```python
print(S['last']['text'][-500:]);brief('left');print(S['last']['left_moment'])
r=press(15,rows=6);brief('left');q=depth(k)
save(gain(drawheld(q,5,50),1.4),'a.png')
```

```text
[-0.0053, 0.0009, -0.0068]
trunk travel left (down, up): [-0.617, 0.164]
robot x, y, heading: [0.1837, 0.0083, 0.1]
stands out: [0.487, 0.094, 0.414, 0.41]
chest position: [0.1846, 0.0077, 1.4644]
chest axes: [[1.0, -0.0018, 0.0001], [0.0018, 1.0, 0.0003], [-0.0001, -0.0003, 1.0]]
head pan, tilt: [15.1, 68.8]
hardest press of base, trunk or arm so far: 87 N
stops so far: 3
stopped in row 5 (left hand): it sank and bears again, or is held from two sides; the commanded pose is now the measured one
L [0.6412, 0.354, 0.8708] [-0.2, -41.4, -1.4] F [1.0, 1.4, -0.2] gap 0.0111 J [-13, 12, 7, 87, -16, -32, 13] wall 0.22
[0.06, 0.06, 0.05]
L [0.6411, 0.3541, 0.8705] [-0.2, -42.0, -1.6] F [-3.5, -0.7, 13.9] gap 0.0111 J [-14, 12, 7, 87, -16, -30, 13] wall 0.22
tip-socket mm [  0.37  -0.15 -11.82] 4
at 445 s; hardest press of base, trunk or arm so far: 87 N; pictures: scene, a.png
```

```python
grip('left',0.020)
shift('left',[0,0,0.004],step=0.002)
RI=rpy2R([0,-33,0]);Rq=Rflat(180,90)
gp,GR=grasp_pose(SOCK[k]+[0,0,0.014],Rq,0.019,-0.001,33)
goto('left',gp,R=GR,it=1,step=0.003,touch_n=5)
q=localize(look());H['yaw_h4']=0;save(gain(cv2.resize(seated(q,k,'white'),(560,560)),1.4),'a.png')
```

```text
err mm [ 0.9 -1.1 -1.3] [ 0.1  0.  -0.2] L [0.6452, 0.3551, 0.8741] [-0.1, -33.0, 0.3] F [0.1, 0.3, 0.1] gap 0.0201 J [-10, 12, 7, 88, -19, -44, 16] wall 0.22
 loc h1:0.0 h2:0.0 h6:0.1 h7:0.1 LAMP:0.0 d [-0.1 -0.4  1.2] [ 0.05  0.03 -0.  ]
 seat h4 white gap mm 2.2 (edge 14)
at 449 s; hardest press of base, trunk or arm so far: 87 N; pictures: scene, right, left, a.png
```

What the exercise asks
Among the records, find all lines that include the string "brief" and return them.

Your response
print(S['last']['text'][-500:]);brief('left');print(S['last']['left_moment'])
r=press(15,rows=6);brief('left');q=depth(k)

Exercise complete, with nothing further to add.